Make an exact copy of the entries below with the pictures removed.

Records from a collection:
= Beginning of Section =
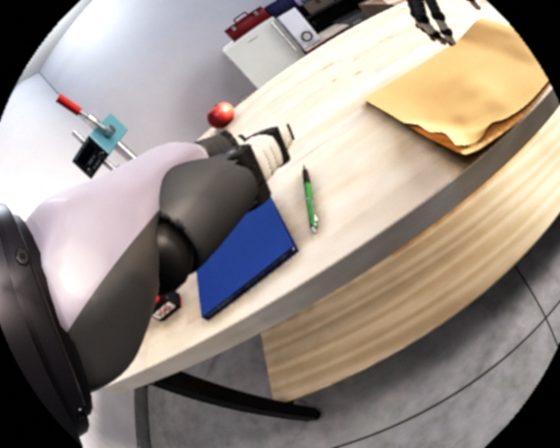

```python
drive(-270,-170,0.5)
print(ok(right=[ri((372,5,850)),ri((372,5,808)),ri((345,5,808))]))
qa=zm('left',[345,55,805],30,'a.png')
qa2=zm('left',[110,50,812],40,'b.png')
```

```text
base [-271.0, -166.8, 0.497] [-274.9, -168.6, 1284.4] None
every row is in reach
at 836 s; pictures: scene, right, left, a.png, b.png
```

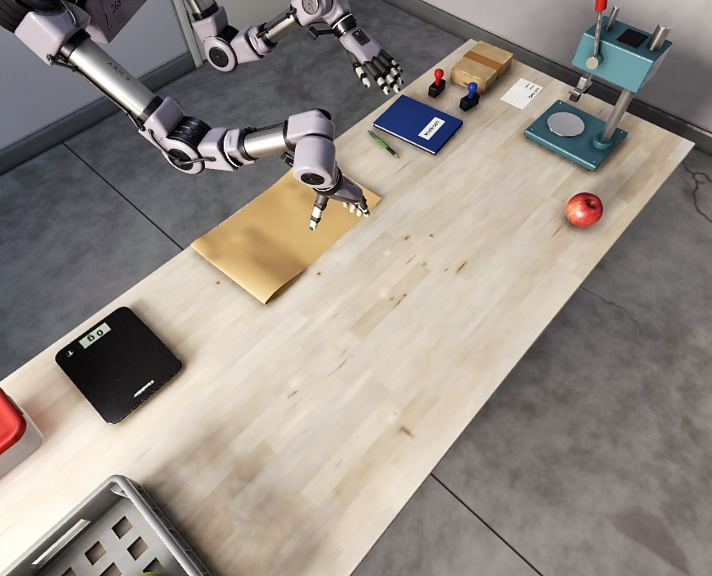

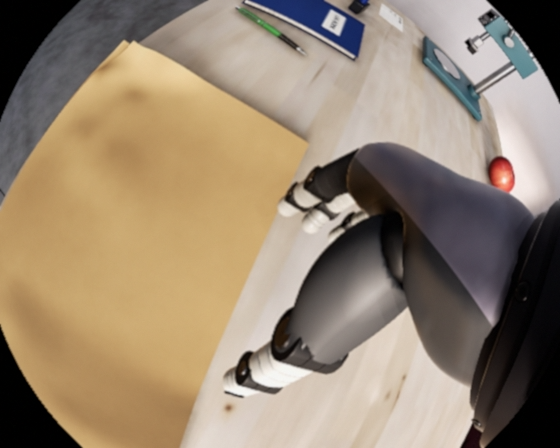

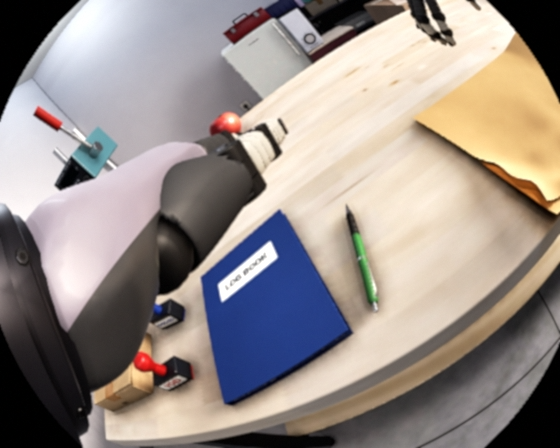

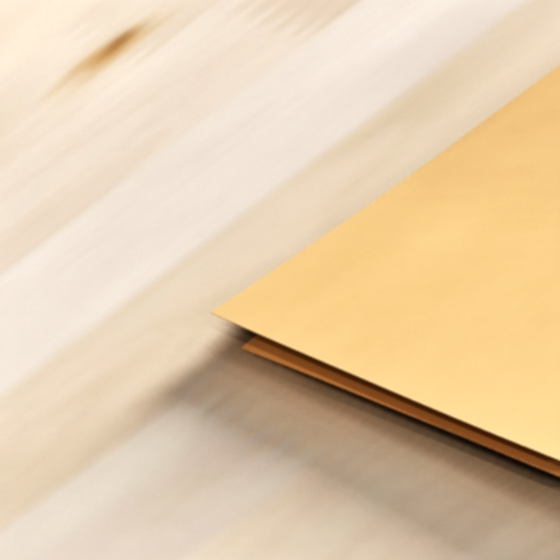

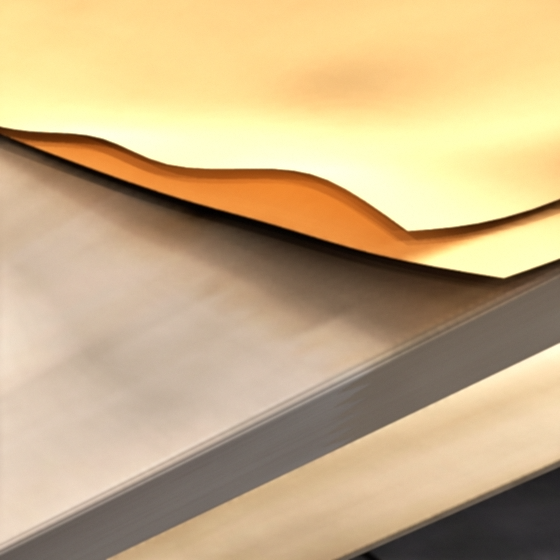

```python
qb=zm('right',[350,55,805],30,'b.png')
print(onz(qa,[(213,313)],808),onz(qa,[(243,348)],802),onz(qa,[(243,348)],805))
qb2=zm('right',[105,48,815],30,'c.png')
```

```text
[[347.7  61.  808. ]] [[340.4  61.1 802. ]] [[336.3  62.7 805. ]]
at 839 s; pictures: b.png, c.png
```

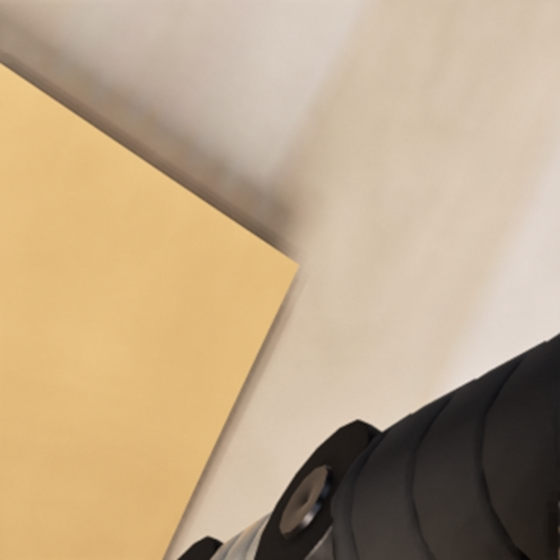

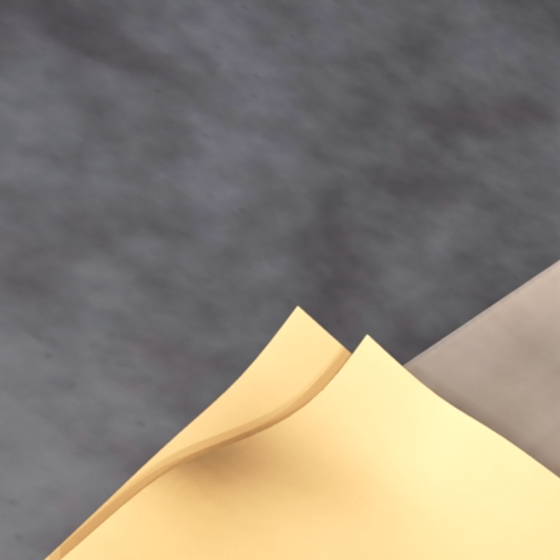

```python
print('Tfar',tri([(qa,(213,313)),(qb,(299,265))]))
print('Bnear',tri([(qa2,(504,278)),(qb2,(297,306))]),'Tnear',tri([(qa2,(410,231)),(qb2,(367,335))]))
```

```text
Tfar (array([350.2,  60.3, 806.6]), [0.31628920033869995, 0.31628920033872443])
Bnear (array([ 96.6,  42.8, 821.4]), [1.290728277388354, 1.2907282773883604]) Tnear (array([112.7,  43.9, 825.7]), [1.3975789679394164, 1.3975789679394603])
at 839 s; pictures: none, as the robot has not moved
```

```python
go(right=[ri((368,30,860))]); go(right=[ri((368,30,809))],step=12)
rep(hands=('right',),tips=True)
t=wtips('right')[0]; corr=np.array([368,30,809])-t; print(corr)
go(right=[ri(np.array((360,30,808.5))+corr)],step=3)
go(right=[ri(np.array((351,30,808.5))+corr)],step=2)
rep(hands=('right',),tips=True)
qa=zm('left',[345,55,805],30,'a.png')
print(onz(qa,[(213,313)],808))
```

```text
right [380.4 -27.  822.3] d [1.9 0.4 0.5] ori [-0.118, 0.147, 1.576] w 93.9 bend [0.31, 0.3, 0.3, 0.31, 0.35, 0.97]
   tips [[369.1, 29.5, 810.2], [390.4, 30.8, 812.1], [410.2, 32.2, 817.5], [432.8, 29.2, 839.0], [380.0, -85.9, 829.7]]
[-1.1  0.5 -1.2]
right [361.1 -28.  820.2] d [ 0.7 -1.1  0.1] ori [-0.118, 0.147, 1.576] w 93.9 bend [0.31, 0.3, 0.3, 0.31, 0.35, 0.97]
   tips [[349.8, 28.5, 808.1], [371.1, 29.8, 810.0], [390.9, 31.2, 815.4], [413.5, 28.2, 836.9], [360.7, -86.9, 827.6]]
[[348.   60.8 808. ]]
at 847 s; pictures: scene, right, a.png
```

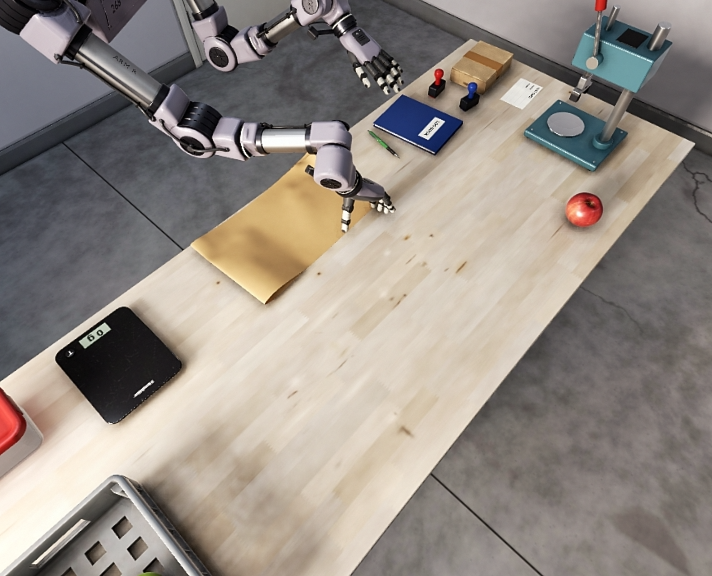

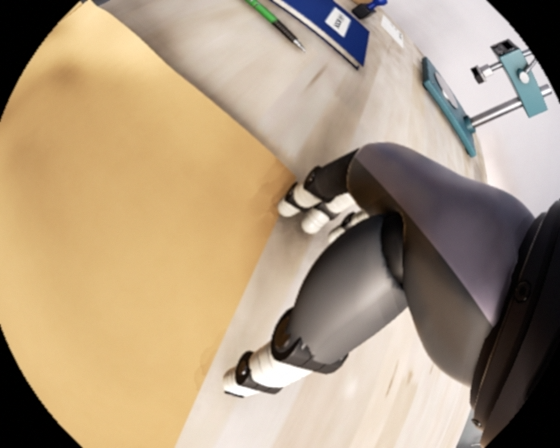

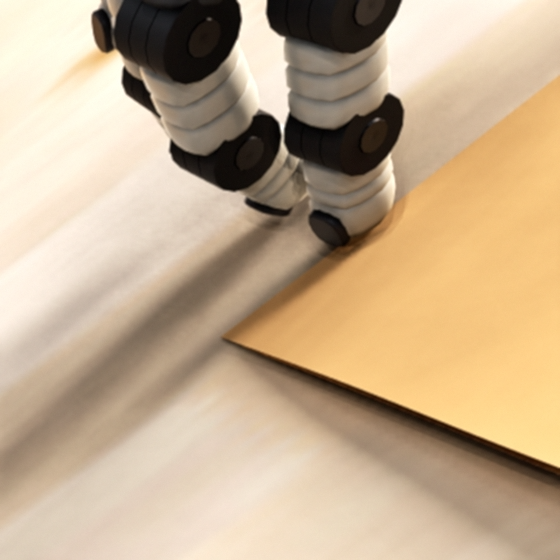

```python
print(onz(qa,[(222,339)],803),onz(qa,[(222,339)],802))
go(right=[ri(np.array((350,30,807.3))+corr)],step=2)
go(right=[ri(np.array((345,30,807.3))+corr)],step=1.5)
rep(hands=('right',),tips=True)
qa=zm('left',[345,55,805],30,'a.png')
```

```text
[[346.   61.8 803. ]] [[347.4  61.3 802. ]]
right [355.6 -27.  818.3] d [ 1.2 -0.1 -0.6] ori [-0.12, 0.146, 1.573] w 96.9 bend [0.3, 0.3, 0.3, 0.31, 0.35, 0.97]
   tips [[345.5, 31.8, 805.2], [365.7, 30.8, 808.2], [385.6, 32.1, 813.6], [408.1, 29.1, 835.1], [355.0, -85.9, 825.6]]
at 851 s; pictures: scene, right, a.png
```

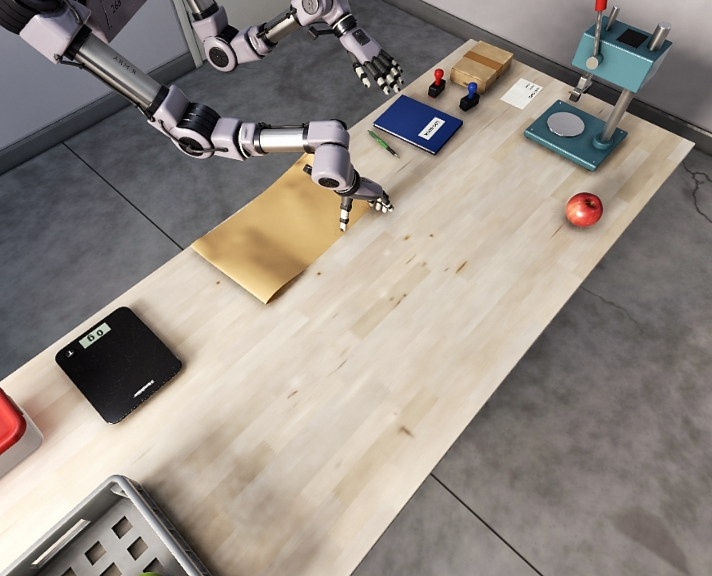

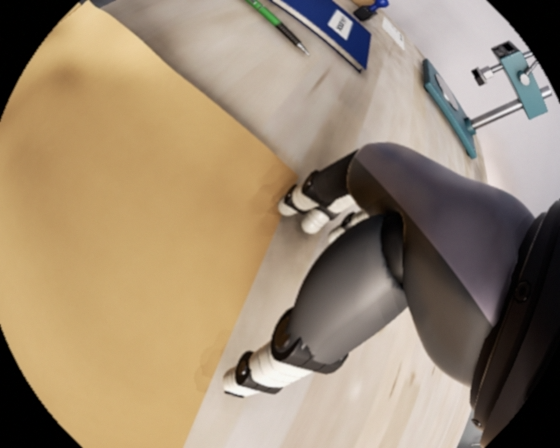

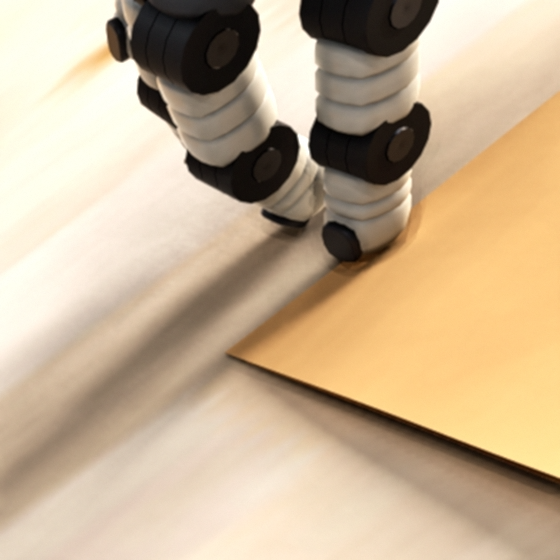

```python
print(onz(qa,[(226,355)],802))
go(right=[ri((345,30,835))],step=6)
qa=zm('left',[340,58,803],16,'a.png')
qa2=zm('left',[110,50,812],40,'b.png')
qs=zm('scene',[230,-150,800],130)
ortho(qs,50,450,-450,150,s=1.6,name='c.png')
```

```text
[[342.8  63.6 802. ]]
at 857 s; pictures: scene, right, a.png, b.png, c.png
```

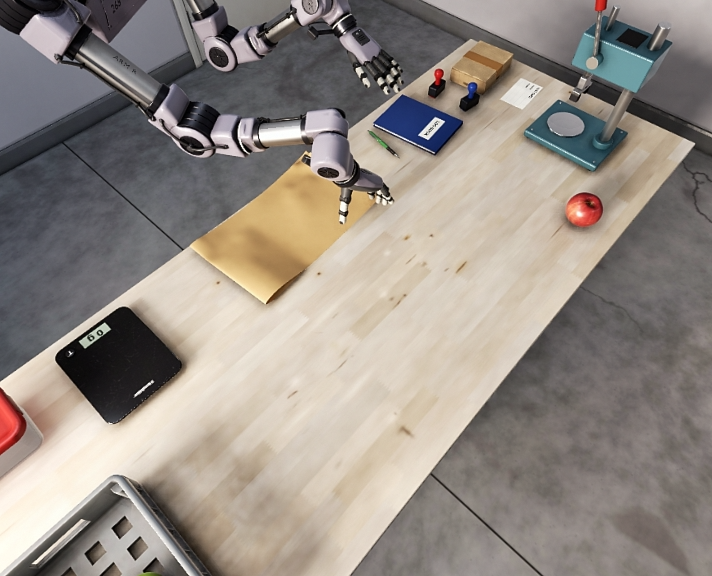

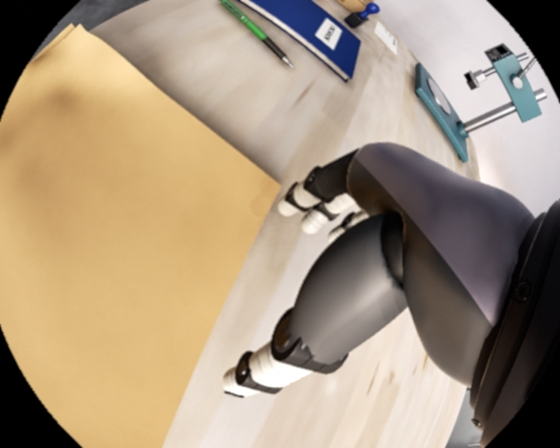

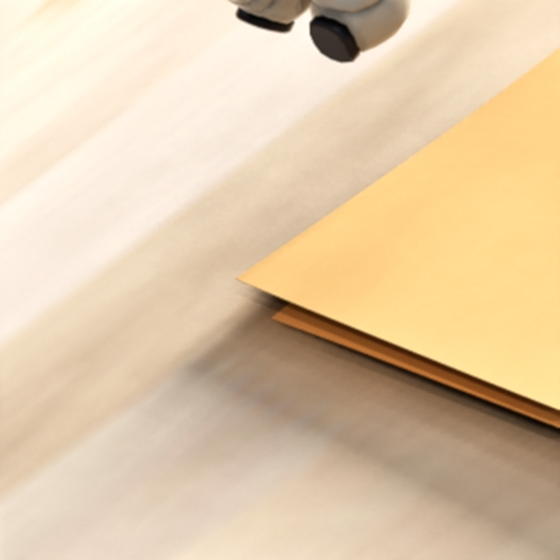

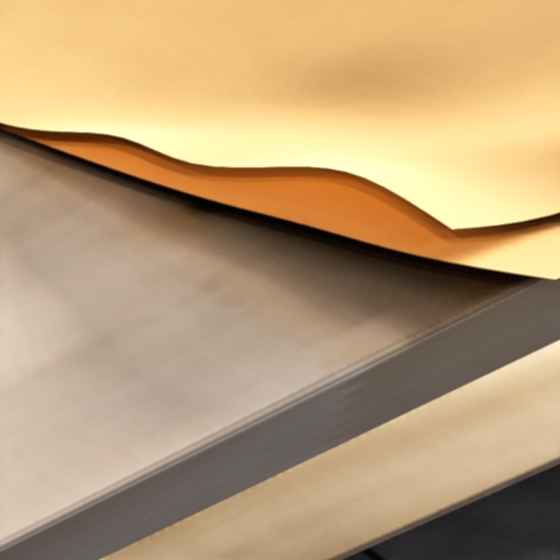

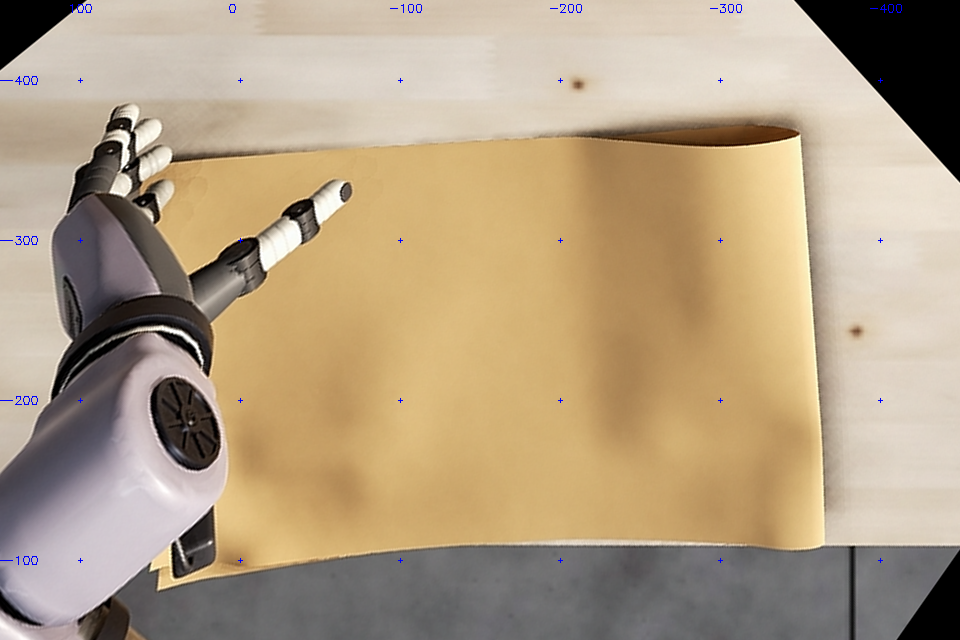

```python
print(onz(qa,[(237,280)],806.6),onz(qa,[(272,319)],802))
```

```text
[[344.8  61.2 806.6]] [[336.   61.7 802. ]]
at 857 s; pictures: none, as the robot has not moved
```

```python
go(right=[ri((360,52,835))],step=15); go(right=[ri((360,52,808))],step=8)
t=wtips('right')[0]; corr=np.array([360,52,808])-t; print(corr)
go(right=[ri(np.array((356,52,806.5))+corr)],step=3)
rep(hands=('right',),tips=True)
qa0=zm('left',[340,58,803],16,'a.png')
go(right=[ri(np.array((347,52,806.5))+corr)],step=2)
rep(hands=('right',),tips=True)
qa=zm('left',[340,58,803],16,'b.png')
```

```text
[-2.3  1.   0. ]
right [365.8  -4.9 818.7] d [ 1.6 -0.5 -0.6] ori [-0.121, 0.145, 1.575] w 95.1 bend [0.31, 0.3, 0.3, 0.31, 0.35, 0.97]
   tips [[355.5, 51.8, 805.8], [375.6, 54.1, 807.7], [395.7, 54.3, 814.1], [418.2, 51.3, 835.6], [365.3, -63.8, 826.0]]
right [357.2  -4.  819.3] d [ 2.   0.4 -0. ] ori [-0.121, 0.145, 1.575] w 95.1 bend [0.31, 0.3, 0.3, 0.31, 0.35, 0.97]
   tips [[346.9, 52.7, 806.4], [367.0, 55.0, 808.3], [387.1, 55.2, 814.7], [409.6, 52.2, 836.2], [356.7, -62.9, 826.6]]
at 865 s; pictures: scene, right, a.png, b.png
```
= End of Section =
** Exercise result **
```python
drive(-270,-170,0.5)
print(ok(right=[ri((372,5,850)),ri((372,5,808)),ri((345,5,808))]))
qa=zm('left',[345,55,805],30,'a.png')
qa2=zm('left',[110,50,812],40,'b.png')
```

```text
base [-271.0, -166.8, 0.497] [-274.9, -168.6, 1284.4] None
every row is in reach
at 836 s; pictures: scene, right, left, a.png, b.png
```






```python
qb=zm('right',[350,55,805],30,'b.png')
print(onz(qa,[(213,313)],808),onz(qa,[(243,348)],802),onz(qa,[(243,348)],805))
qb2=zm('right',[105,48,815],30,'c.png')
```

```text
[[347.7  61.  808. ]] [[340.4  61.1 802. ]] [[336.3  62.7 805. ]]
at 839 s; pictures: b.png, c.png
```



```python
print('Tfar',tri([(qa,(213,313)),(qb,(299,265))]))
print('Bnear',tri([(qa2,(504,278)),(qb2,(297,306))]),'Tnear',tri([(qa2,(410,231)),(qb2,(367,335))]))
```

```text
Tfar (array([350.2,  60.3, 806.6]), [0.31628920033869995, 0.31628920033872443])
Bnear (array([ 96.6,  42.8, 821.4]), [1.290728277388354, 1.2907282773883604]) Tnear (array([112.7,  43.9, 825.7]), [1.3975789679394164, 1.3975789679394603])
at 839 s; pictures: none, as the robot has not moved
```

```python
go(right=[ri((368,30,860))]); go(right=[ri((368,30,809))],step=12)
rep(hands=('right',),tips=True)
t=wtips('right')[0]; corr=np.array([368,30,809])-t; print(corr)
go(right=[ri(np.array((360,30,808.5))+corr)],step=3)
go(right=[ri(np.array((351,30,808.5))+corr)],step=2)
rep(hands=('right',),tips=True)
qa=zm('left',[345,55,805],30,'a.png')
print(onz(qa,[(213,313)],808))
```

```text
right [380.4 -27.  822.3] d [1.9 0.4 0.5] ori [-0.118, 0.147, 1.576] w 93.9 bend [0.31, 0.3, 0.3, 0.31, 0.35, 0.97]
   tips [[369.1, 29.5, 810.2], [390.4, 30.8, 812.1], [410.2, 32.2, 817.5], [432.8, 29.2, 839.0], [380.0, -85.9, 829.7]]
[-1.1  0.5 -1.2]
right [361.1 -28.  820.2] d [ 0.7 -1.1  0.1] ori [-0.118, 0.147, 1.576] w 93.9 bend [0.31, 0.3, 0.3, 0.31, 0.35, 0.97]
   tips [[349.8, 28.5, 808.1], [371.1, 29.8, 810.0], [390.9, 31.2, 815.4], [413.5, 28.2, 836.9], [360.7, -86.9, 827.6]]
[[348.   60.8 808. ]]
at 847 s; pictures: scene, right, a.png
```




```python
print(onz(qa,[(222,339)],803),onz(qa,[(222,339)],802))
go(right=[ri(np.array((350,30,807.3))+corr)],step=2)
go(right=[ri(np.array((345,30,807.3))+corr)],step=1.5)
rep(hands=('right',),tips=True)
qa=zm('left',[345,55,805],30,'a.png')
```

```text
[[346.   61.8 803. ]] [[347.4  61.3 802. ]]
right [355.6 -27.  818.3] d [ 1.2 -0.1 -0.6] ori [-0.12, 0.146, 1.573] w 96.9 bend [0.3, 0.3, 0.3, 0.31, 0.35, 0.97]
   tips [[345.5, 31.8, 805.2], [365.7, 30.8, 808.2], [385.6, 32.1, 813.6], [408.1, 29.1, 835.1], [355.0, -85.9, 825.6]]
at 851 s; pictures: scene, right, a.png
```




```python
print(onz(qa,[(226,355)],802))
go(right=[ri((345,30,835))],step=6)
qa=zm('left',[340,58,803],16,'a.png')
qa2=zm('left',[110,50,812],40,'b.png')
qs=zm('scene',[230,-150,800],130)
ortho(qs,50,450,-450,150,s=1.6,name='c.png')
```

```text
[[342.8  63.6 802. ]]
at 857 s; pictures: scene, right, a.png, b.png, c.png
```






```python
print(onz(qa,[(237,280)],806.6),onz(qa,[(272,319)],802))
```

```text
[[344.8  61.2 806.6]] [[336.   61.7 802. ]]
at 857 s; pictures: none, as the robot has not moved
```

```python
go(right=[ri((360,52,835))],step=15); go(right=[ri((360,52,808))],step=8)
t=wtips('right')[0]; corr=np.array([360,52,808])-t; print(corr)
go(right=[ri(np.array((356,52,806.5))+corr)],step=3)
rep(hands=('right',),tips=True)
qa0=zm('left',[340,58,803],16,'a.png')
go(right=[ri(np.array((347,52,806.5))+corr)],step=2)
rep(hands=('right',),tips=True)
qa=zm('left',[340,58,803],16,'b.png')
```

```text
[-2.3  1.   0. ]
right [365.8  -4.9 818.7] d [ 1.6 -0.5 -0.6] ori [-0.121, 0.145, 1.575] w 95.1 bend [0.31, 0.3, 0.3, 0.31, 0.35, 0.97]
   tips [[355.5, 51.8, 805.8], [375.6, 54.1, 807.7], [395.7, 54.3, 814.1], [418.2, 51.3, 835.6], [365.3, -63.8, 826.0]]
right [357.2  -4.  819.3] d [ 2.   0.4 -0. ] ori [-0.121, 0.145, 1.575] w 95.1 bend [0.31, 0.3, 0.3, 0.31, 0.35, 0.97]
   tips [[346.9, 52.7, 806.4], [367.0, 55.0, 808.3], [387.1, 55.2, 814.7], [409.6, 52.2, 836.2], [356.7, -62.9, 826.6]]
at 865 s; pictures: scene, right, a.png, b.png
```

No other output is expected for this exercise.